Según los médicos, este problema se debía a su vida sedentaria —doce horas sentada ante el ordenador—, a su alimentación desordenada  —fast food, fue el nombre que pronunciaron los nutriólogos, que estaban a la última—  y, lo más probable, a un defecto de fabricación de su estómago, demasiado grande para conformarse con una alimentación normal.

De pequeña había aprendido que éste órgano, con forma de saco, era elástico y poseía una capacidad de algo más de mil centímetros cúbicos… pues bien, su saco estomacal era excesivo, era un tragaldabas de feria, un buzón de correos, una máquina tragaperras, una hipoteca con euribor… en resumen, un devorador insaciable que se pasaba el día requisando la nevera, un escualo con las fauces en la barriga, un caníbal que estaba arruinando su silueta, su salud y su felicidad.

La chica acudió a dietistas de prestigio que le recomendaron comer con frecuencia y en pequeñas cantidades, pero su trabajo —doce horas frente al ordenador— le impedía seguir este plan. Le aconsejaron seguir las dietas de Internet:  probó la de la alcachofa, la de la toronja, la del pomelo…la ingesta de un solo alimento era el milagro, mearía tanto que la grasa se iría por el retrete.

Se ilusionó ante la pérdida de kilos. En la primera semana había soltado siete. A ese ritmo, a kilo por día, en tres meses podría lucir la moda primavera-verano. Aunque el estómago le ladraba como una jauría de perros, ella lo soportaba con estoicismo, poniendo mucha voluntad, pero, por si acaso, había mandado poner un candado en la nevera. Lo que no sospechaba era que las dietas milagro por Internet acarreaban un inconveniente: en cuanto se dejaban… los kilos regresaban como un boomerang australiano.

Sus amigas querían estar delgadas para llegar a ser modelo de pasarela, o acudir a un casting para salir en una serie de televisión, y algunas más modestas lo que pretendían era ser dependienta de una tienda de moda; pero ella, desde su adolescencia, soñaba con lucir un piercing en el ombligo, un piercing de oro en una barriga plana.
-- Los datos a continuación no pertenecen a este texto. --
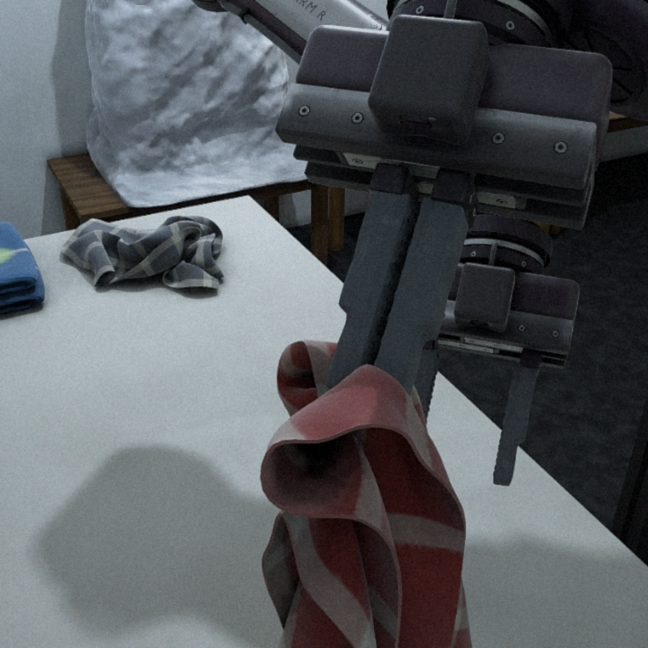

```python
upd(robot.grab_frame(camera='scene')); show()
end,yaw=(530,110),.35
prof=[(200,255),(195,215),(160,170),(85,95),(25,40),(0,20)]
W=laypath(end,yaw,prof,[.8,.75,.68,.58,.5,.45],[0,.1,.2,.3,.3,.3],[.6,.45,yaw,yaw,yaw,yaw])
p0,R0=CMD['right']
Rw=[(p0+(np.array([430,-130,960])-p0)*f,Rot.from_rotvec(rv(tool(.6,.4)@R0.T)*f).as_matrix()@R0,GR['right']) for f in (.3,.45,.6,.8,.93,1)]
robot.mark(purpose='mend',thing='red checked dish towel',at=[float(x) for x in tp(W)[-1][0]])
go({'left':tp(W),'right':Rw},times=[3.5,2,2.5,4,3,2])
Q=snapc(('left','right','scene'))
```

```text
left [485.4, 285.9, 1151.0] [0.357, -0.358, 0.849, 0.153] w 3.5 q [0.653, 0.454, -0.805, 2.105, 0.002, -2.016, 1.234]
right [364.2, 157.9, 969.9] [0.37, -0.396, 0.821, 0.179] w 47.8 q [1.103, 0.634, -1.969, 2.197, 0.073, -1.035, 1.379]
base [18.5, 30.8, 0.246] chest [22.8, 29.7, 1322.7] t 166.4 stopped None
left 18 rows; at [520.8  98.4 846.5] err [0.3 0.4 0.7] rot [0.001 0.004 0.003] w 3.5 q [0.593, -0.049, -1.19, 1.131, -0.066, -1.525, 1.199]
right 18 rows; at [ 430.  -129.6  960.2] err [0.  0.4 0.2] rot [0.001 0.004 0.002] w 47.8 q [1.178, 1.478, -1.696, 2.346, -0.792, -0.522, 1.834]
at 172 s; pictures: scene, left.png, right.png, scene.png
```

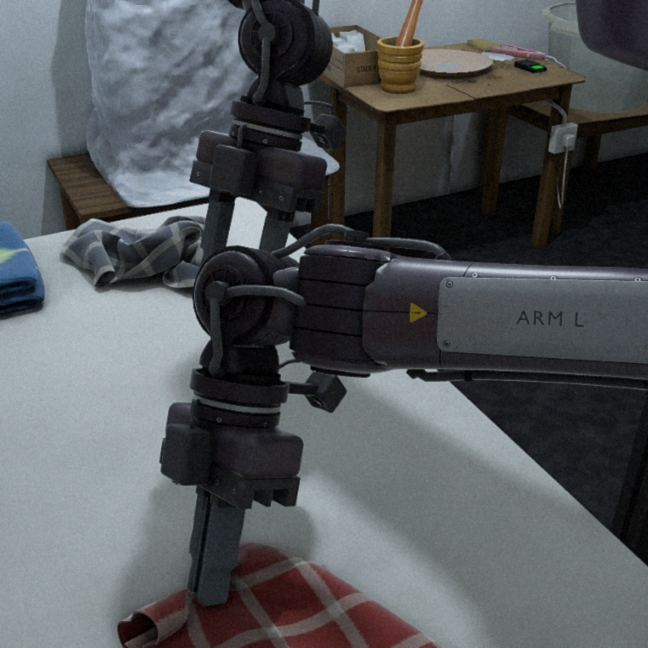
La muchacha volvió a ganar peso con el paso de los años. Se apuntó a un gimnasio  donde en la sala fitness se amontonaban máquinas cromadas de elegantes líneas, para quemar grasa y reducir volumen a base de pedalear sin llegar a meta alguna, correr sobre una cinta sin moverse de la plataforma, subir peldaños sin tocar la cumbre… En la sala muchos jóvenes se entregaban como posesos a pedalear al ritmo de una música infernal que al máximo de decibelios marcaba el movimiento; al terminar la serie, la joven recogía el sudor que empapaba el suelo con una fregona. Aquello no funcionó porque el proceso era demasiado lento, y se deprimía ante aquellos cuerpos de jovencitas de cintura y caderas de barbi.

 Desengañada, abandonó los lugares públicos y se encerró en su casa. Esta drástica decisión le sobrevino con la nueva moda primaveral que coloreaba los escaparates al finalizar la época de rebajas. Las tallas eran tan exiguas que a ella solo le hubieran cabido en uno de sus brazos. Su armario llegó a ser tan raquítico como el de una monja. Ya sólo podía vestirse con túnicas como las del cantante Demis Russos.

Ahora se quedaba frente al televisor alimentando aquel saco insaciable, más voraz que el mercado inmobiliario, con cajas de pizzas esparcidas por el suelo, una fuente de palomitas en la boca del estómago y cajas de dulces en el sofá.

—Si no te mueves, te quedarás anquilosada —le decía su madre.

—No pienso moverme nunca más.

—Eso no es bueno para la salud.

—Para qué la quiero… yo lo que necesito es adelgazar y lucir un piercing en el ombligo.

La madre, con la preocupación de todas las progenitoras, se informó de las operaciones de reducción de estómago. Al parecer eran la solución que necesitaba su hija; había sin embargo un porcentaje de riesgo… pero cualquier cosa era mejor que verla consumir su vida, recluida ahora entre cuatro paredes viendo revistas de tatuajes y pasarelas de moda.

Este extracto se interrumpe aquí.